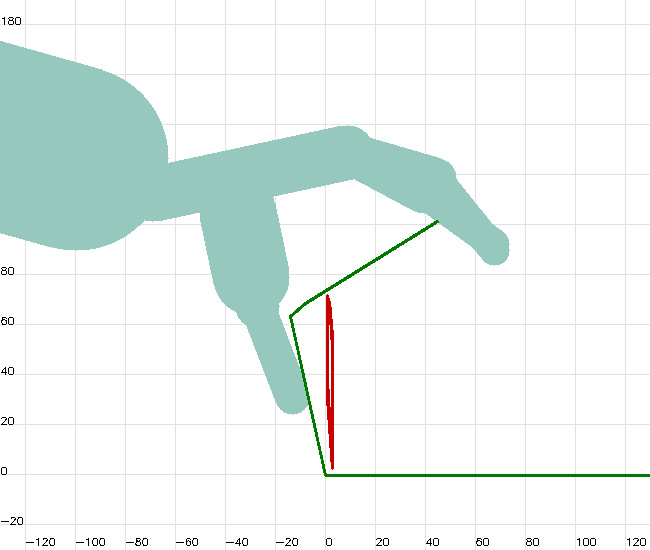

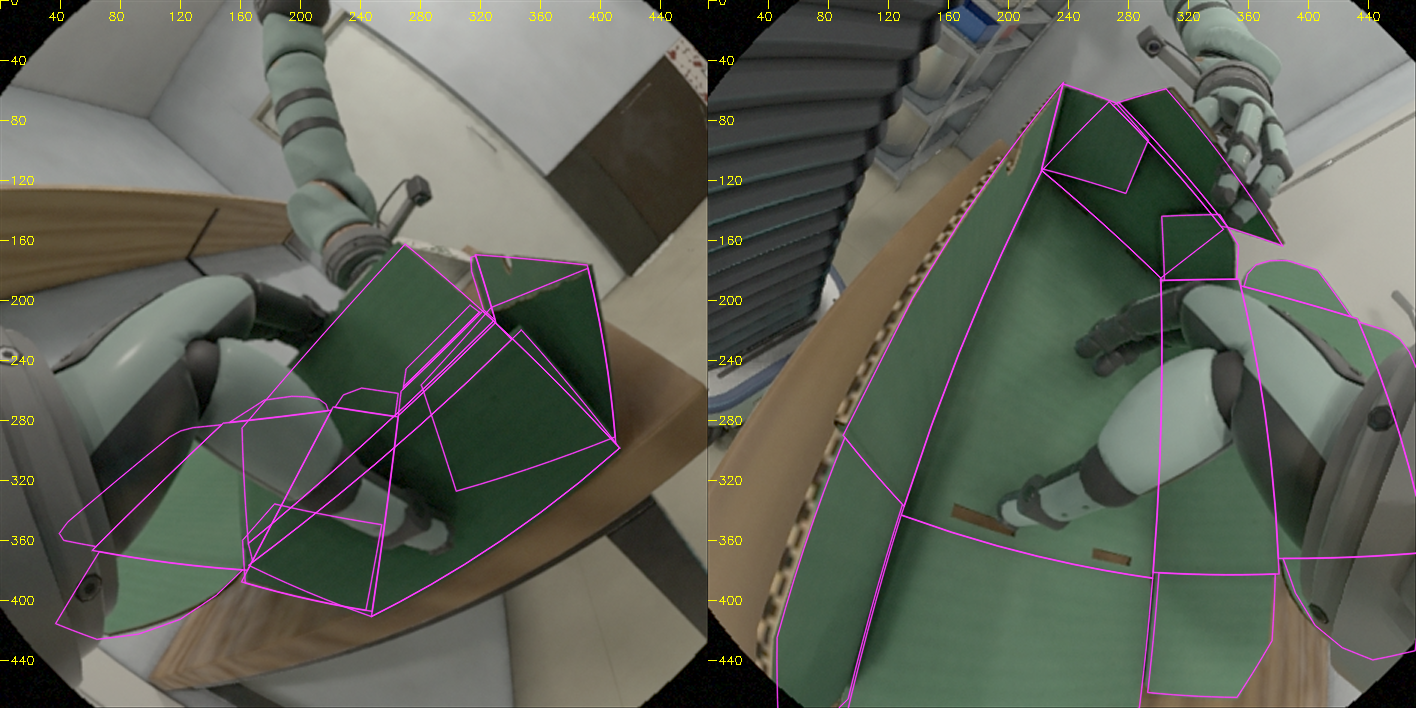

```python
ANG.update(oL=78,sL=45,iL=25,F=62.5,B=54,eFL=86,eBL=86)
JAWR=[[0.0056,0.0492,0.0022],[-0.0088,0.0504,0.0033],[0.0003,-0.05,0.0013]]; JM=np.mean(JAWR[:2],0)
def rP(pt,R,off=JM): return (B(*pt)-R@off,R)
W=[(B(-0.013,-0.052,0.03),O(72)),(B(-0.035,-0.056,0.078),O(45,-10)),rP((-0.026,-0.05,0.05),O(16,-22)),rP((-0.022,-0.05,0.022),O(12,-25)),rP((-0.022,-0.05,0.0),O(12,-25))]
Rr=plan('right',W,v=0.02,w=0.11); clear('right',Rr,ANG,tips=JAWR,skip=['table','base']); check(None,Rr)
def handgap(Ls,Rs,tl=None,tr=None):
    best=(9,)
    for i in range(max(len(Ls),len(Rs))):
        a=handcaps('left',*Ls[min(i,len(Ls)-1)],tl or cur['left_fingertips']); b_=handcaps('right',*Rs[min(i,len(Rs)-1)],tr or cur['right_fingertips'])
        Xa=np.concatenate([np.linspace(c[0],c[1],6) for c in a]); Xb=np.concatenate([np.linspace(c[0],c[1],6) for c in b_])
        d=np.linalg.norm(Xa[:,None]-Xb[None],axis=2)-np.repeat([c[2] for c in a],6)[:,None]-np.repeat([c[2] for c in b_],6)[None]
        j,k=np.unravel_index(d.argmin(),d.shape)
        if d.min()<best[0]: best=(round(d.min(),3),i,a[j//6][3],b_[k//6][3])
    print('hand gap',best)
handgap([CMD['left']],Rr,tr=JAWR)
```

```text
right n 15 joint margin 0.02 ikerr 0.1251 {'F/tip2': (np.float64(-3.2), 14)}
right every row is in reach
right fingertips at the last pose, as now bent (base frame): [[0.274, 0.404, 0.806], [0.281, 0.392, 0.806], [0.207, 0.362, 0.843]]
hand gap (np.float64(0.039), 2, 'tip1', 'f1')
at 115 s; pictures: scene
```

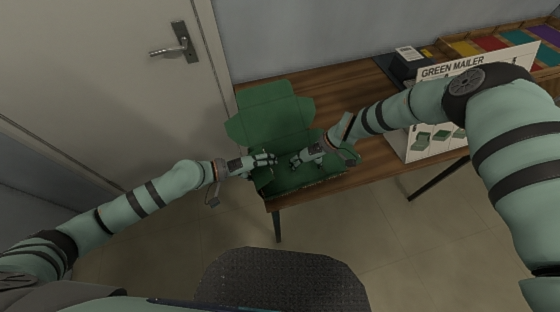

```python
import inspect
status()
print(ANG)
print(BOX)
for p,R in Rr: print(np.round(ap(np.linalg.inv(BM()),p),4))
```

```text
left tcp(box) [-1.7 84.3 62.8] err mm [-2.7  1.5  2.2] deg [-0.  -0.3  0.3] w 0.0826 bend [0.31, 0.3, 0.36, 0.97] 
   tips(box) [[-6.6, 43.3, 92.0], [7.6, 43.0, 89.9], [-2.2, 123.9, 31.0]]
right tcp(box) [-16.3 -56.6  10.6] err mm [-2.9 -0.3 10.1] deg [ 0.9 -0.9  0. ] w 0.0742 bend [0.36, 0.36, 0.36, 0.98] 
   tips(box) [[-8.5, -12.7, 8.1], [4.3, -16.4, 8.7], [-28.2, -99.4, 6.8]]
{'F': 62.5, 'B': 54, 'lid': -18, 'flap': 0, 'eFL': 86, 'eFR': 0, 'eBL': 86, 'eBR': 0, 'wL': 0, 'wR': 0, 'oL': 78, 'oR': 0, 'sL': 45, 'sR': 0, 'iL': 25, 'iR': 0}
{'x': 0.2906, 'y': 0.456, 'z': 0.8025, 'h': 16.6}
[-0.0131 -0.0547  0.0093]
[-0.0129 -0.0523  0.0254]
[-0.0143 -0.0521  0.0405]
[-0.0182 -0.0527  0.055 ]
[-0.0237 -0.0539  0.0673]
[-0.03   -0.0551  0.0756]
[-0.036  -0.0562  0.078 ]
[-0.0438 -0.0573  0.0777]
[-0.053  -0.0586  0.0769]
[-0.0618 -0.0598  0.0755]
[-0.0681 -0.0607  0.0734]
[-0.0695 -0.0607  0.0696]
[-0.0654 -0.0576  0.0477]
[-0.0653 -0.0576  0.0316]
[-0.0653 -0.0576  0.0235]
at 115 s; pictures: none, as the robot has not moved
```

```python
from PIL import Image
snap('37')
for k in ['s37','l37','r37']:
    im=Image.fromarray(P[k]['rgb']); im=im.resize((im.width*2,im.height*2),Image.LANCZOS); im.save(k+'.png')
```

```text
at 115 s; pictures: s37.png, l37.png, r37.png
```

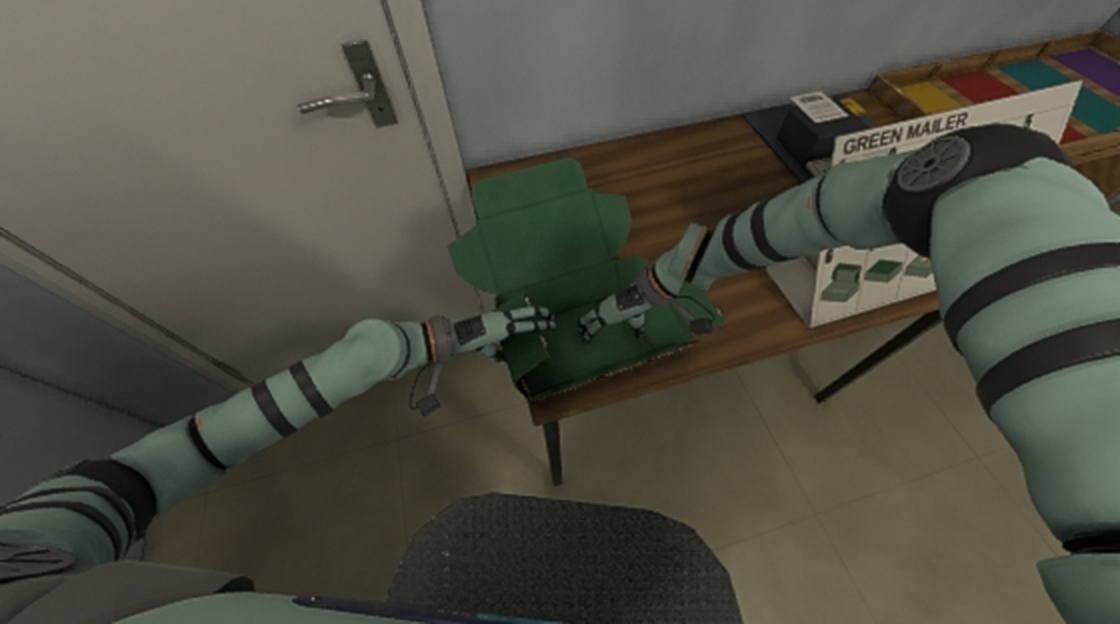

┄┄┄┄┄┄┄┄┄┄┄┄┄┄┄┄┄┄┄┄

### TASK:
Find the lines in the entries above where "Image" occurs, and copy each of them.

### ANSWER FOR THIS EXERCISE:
from PIL import Image
    im=Image.fromarray(P[k]['rgb']); im=im.resize((im.width*2,im.height*2),Image.LANCZOS); im.save(k+'.png')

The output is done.